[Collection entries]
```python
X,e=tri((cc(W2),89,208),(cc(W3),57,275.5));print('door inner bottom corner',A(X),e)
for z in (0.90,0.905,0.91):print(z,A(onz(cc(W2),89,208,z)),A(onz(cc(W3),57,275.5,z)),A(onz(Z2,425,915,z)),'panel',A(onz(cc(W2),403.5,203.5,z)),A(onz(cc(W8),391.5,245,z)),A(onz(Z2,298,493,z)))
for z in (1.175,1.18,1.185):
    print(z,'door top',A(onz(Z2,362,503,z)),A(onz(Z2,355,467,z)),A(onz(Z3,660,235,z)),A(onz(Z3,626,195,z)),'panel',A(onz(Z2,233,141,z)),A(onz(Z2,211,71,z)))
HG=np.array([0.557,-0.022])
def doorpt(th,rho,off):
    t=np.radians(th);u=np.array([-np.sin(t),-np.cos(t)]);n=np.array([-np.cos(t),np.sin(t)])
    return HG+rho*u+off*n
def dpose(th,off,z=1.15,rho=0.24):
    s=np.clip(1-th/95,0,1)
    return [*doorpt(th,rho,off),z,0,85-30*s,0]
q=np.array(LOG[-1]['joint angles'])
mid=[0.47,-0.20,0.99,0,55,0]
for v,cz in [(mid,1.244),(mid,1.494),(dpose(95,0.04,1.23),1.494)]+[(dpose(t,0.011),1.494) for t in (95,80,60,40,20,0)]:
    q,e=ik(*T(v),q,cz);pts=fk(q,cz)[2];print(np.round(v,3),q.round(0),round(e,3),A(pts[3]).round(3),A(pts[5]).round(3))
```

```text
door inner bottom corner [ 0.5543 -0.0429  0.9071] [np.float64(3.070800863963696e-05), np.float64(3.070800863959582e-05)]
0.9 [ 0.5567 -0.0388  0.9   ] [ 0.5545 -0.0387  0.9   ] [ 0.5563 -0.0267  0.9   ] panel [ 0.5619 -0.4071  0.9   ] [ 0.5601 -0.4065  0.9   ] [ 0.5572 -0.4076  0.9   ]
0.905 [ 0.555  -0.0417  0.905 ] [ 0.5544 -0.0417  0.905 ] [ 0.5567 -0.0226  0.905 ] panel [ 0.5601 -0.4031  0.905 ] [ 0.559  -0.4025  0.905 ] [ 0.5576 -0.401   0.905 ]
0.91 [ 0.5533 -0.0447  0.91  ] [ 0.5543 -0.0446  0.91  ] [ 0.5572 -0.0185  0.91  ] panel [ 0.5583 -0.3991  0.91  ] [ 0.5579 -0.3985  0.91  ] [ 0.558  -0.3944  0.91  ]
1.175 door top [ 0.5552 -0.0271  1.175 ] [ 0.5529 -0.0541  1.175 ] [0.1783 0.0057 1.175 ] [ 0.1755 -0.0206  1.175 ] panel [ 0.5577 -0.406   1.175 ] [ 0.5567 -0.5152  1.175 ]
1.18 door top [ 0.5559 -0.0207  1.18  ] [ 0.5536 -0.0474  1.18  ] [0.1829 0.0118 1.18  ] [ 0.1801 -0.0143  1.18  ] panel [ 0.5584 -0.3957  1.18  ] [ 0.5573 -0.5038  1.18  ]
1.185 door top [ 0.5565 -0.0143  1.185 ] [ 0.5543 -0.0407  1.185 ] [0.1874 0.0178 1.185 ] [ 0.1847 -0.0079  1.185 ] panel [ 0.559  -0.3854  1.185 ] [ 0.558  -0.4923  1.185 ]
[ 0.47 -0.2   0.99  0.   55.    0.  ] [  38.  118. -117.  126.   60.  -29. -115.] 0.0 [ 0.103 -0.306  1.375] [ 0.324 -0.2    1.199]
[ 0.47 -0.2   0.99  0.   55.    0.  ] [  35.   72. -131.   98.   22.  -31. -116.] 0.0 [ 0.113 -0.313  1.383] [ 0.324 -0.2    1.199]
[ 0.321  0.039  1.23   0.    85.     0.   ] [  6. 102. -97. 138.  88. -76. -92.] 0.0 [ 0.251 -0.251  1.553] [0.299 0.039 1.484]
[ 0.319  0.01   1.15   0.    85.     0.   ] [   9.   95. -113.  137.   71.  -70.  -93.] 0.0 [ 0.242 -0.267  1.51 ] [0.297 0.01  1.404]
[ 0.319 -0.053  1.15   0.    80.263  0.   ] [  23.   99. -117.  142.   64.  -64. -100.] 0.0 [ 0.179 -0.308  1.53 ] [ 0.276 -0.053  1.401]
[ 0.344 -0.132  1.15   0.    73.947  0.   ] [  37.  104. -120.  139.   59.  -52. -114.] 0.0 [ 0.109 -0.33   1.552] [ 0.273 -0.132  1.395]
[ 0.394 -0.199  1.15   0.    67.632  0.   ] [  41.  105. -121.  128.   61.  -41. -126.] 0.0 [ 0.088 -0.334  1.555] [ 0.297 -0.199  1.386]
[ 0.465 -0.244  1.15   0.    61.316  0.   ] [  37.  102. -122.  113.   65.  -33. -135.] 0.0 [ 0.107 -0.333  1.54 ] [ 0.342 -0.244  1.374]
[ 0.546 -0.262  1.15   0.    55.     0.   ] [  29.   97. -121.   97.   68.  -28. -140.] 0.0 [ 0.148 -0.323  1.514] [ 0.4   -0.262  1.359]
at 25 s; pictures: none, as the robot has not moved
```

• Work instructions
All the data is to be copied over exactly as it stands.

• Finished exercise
```python
X,e=tri((cc(W2),89,208),(cc(W3),57,275.5));print('door inner bottom corner',A(X),e)
for z in (0.90,0.905,0.91):print(z,A(onz(cc(W2),89,208,z)),A(onz(cc(W3),57,275.5,z)),A(onz(Z2,425,915,z)),'panel',A(onz(cc(W2),403.5,203.5,z)),A(onz(cc(W8),391.5,245,z)),A(onz(Z2,298,493,z)))
for z in (1.175,1.18,1.185):
    print(z,'door top',A(onz(Z2,362,503,z)),A(onz(Z2,355,467,z)),A(onz(Z3,660,235,z)),A(onz(Z3,626,195,z)),'panel',A(onz(Z2,233,141,z)),A(onz(Z2,211,71,z)))
HG=np.array([0.557,-0.022])
def doorpt(th,rho,off):
    t=np.radians(th);u=np.array([-np.sin(t),-np.cos(t)]);n=np.array([-np.cos(t),np.sin(t)])
    return HG+rho*u+off*n
def dpose(th,off,z=1.15,rho=0.24):
    s=np.clip(1-th/95,0,1)
    return [*doorpt(th,rho,off),z,0,85-30*s,0]
q=np.array(LOG[-1]['joint angles'])
mid=[0.47,-0.20,0.99,0,55,0]
for v,cz in [(mid,1.244),(mid,1.494),(dpose(95,0.04,1.23),1.494)]+[(dpose(t,0.011),1.494) for t in (95,80,60,40,20,0)]:
    q,e=ik(*T(v),q,cz);pts=fk(q,cz)[2];print(np.round(v,3),q.round(0),round(e,3),A(pts[3]).round(3),A(pts[5]).round(3))
```

```text
door inner bottom corner [ 0.5543 -0.0429  0.9071] [np.float64(3.070800863963696e-05), np.float64(3.070800863959582e-05)]
0.9 [ 0.5567 -0.0388  0.9   ] [ 0.5545 -0.0387  0.9   ] [ 0.5563 -0.0267  0.9   ] panel [ 0.5619 -0.4071  0.9   ] [ 0.5601 -0.4065  0.9   ] [ 0.5572 -0.4076  0.9   ]
0.905 [ 0.555  -0.0417  0.905 ] [ 0.5544 -0.0417  0.905 ] [ 0.5567 -0.0226  0.905 ] panel [ 0.5601 -0.4031  0.905 ] [ 0.559  -0.4025  0.905 ] [ 0.5576 -0.401   0.905 ]
0.91 [ 0.5533 -0.0447  0.91  ] [ 0.5543 -0.0446  0.91  ] [ 0.5572 -0.0185  0.91  ] panel [ 0.5583 -0.3991  0.91  ] [ 0.5579 -0.3985  0.91  ] [ 0.558  -0.3944  0.91  ]
1.175 door top [ 0.5552 -0.0271  1.175 ] [ 0.5529 -0.0541  1.175 ] [0.1783 0.0057 1.175 ] [ 0.1755 -0.0206  1.175 ] panel [ 0.5577 -0.406   1.175 ] [ 0.5567 -0.5152  1.175 ]
1.18 door top [ 0.5559 -0.0207  1.18  ] [ 0.5536 -0.0474  1.18  ] [0.1829 0.0118 1.18  ] [ 0.1801 -0.0143  1.18  ] panel [ 0.5584 -0.3957  1.18  ] [ 0.5573 -0.5038  1.18  ]
1.185 door top [ 0.5565 -0.0143  1.185 ] [ 0.5543 -0.0407  1.185 ] [0.1874 0.0178 1.185 ] [ 0.1847 -0.0079  1.185 ] panel [ 0.559  -0.3854  1.185 ] [ 0.558  -0.4923  1.185 ]
[ 0.47 -0.2   0.99  0.   55.    0.  ] [  38.  118. -117.  126.   60.  -29. -115.] 0.0 [ 0.103 -0.306  1.375] [ 0.324 -0.2    1.199]
[ 0.47 -0.2   0.99  0.   55.    0.  ] [  35.   72. -131.   98.   22.  -31. -116.] 0.0 [ 0.113 -0.313  1.383] [ 0.324 -0.2    1.199]
[ 0.321  0.039  1.23   0.    85.     0.   ] [  6. 102. -97. 138.  88. -76. -92.] 0.0 [ 0.251 -0.251  1.553] [0.299 0.039 1.484]
[ 0.319  0.01   1.15   0.    85.     0.   ] [   9.   95. -113.  137.   71.  -70.  -93.] 0.0 [ 0.242 -0.267  1.51 ] [0.297 0.01  1.404]
[ 0.319 -0.053  1.15   0.    80.263  0.   ] [  23.   99. -117.  142.   64.  -64. -100.] 0.0 [ 0.179 -0.308  1.53 ] [ 0.276 -0.053  1.401]
[ 0.344 -0.132  1.15   0.    73.947  0.   ] [  37.  104. -120.  139.   59.  -52. -114.] 0.0 [ 0.109 -0.33   1.552] [ 0.273 -0.132  1.395]
[ 0.394 -0.199  1.15   0.    67.632  0.   ] [  41.  105. -121.  128.   61.  -41. -126.] 0.0 [ 0.088 -0.334  1.555] [ 0.297 -0.199  1.386]
[ 0.465 -0.244  1.15   0.    61.316  0.   ] [  37.  102. -122.  113.   65.  -33. -135.] 0.0 [ 0.107 -0.333  1.54 ] [ 0.342 -0.244  1.374]
[ 0.546 -0.262  1.15   0.    55.     0.   ] [  29.   97. -121.   97.   68.  -28. -140.] 0.0 [ 0.148 -0.323  1.514] [ 0.4   -0.262  1.359]
at 25 s; pictures: none, as the robot has not moved
```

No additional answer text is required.